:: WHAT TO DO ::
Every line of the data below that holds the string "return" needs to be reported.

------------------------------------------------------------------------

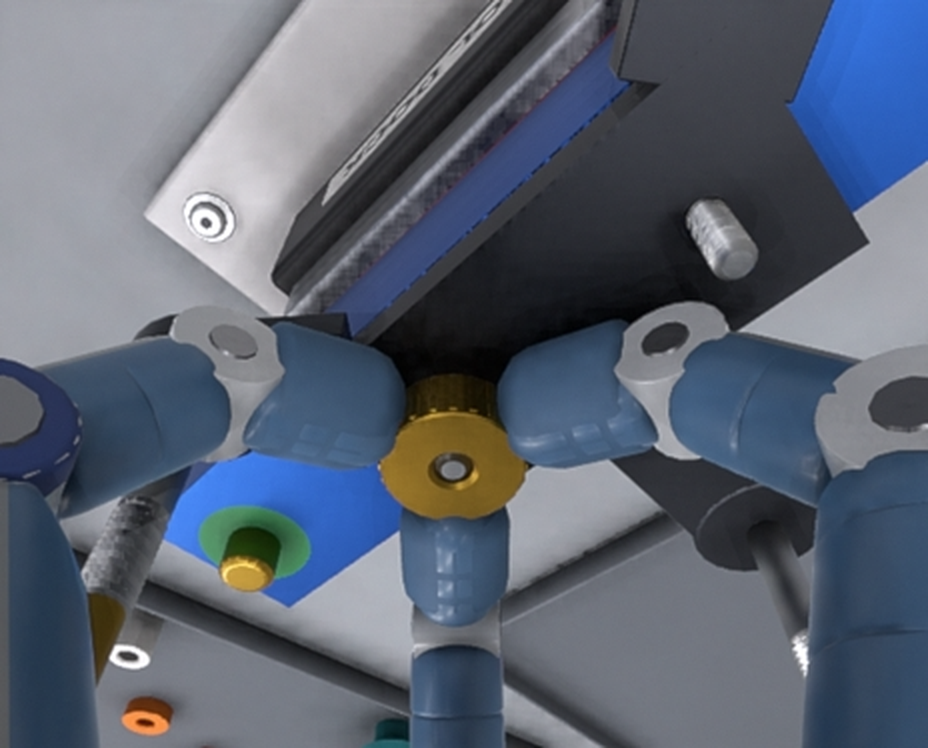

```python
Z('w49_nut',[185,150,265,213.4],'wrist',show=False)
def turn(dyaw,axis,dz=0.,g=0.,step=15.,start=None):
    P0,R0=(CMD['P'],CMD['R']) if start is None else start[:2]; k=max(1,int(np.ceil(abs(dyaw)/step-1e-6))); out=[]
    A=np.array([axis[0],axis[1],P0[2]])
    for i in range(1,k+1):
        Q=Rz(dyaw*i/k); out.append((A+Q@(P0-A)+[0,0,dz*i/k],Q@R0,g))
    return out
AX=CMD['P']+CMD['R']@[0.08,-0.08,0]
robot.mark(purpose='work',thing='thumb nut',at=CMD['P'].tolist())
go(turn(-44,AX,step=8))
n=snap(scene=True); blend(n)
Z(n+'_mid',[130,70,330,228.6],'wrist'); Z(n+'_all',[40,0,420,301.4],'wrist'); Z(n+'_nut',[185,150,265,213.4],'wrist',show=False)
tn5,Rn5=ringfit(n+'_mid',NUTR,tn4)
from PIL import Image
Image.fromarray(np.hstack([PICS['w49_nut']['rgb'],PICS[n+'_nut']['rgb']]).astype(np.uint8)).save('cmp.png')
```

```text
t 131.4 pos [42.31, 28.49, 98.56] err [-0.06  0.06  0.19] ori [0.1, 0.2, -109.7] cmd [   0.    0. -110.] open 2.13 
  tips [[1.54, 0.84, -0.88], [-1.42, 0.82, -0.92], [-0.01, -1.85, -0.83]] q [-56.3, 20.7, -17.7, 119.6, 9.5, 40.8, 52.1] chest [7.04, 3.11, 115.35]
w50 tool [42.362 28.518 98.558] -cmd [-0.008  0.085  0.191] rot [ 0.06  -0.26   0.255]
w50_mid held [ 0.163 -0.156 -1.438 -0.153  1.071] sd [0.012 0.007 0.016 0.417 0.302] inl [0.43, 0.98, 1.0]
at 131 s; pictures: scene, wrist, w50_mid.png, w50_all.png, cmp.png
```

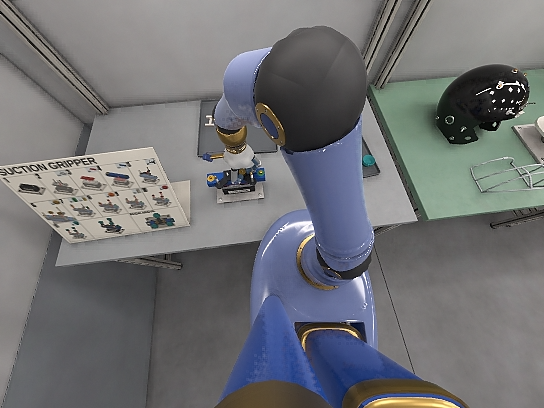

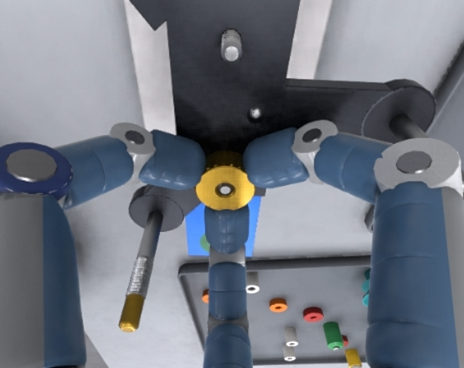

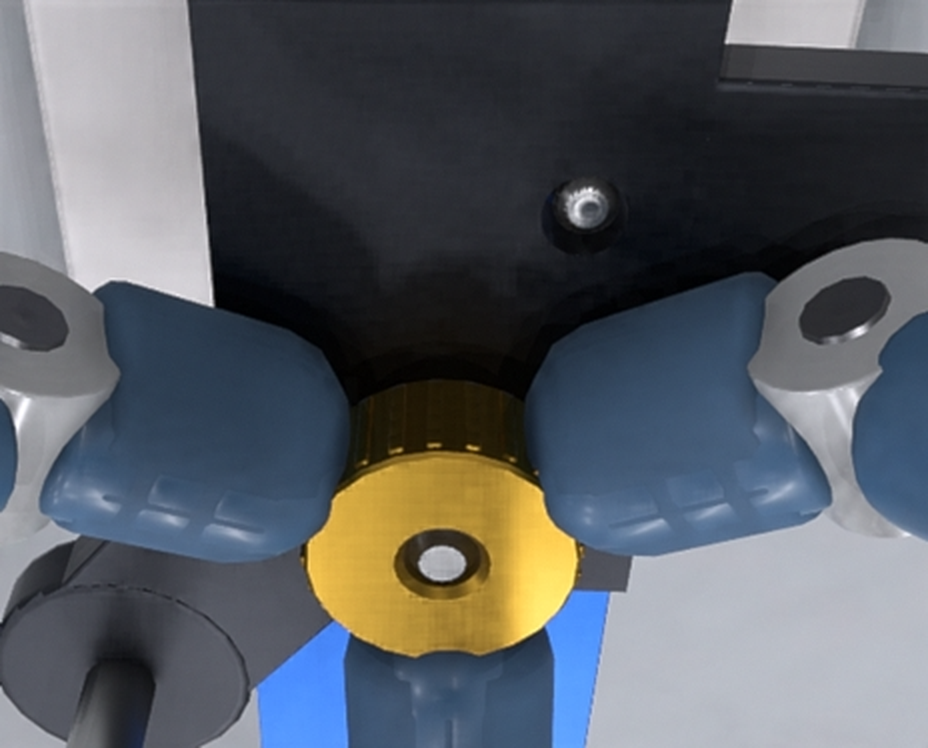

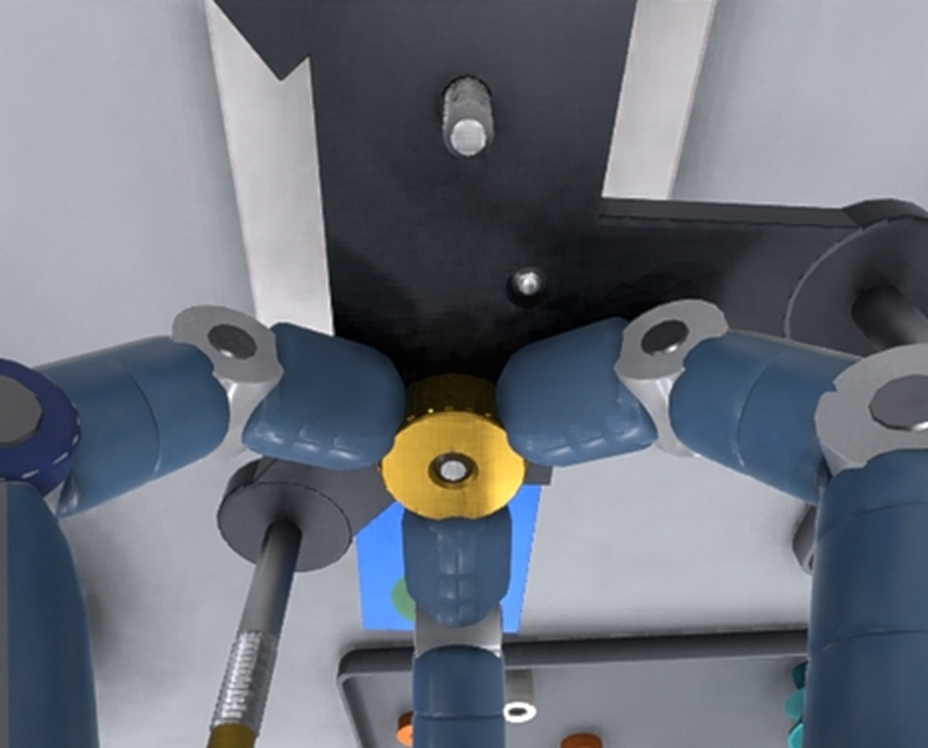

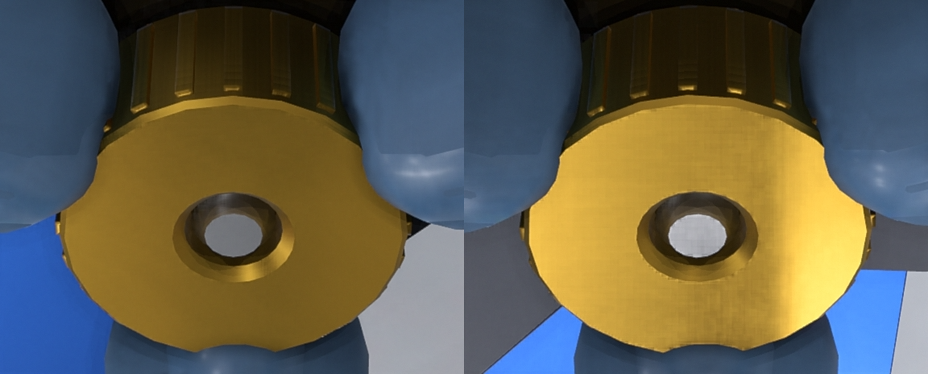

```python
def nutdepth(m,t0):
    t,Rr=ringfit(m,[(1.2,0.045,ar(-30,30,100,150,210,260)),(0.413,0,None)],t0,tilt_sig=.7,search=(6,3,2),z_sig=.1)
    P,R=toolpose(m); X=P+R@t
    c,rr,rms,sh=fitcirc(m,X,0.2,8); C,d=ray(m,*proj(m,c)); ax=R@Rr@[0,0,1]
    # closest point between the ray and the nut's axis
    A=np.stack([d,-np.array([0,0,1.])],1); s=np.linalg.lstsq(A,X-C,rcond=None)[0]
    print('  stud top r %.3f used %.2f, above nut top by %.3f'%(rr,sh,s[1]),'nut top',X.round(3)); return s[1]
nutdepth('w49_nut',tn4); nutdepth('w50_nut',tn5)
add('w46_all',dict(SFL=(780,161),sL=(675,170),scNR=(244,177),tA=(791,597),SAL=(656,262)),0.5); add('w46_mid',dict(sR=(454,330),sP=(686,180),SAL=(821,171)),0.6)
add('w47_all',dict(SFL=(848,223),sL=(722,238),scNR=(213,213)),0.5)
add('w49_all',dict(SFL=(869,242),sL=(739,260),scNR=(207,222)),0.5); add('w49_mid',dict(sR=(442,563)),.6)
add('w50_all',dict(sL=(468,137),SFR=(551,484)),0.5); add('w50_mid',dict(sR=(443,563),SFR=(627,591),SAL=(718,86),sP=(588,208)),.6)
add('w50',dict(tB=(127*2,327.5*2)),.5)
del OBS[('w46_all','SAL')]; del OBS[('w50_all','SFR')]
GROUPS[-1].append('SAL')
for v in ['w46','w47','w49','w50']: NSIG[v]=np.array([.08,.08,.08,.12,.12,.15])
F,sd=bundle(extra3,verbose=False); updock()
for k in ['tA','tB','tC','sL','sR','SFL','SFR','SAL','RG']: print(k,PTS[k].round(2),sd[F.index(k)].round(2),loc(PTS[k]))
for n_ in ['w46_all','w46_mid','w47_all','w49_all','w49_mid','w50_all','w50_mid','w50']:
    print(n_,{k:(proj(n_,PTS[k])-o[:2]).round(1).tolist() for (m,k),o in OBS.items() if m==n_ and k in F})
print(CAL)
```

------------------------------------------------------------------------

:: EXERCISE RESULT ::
    return out
    print('  stud top r %.3f used %.2f, above nut top by %.3f'%(rr,sh,s[1]),'nut top',X.round(3)); return s[1]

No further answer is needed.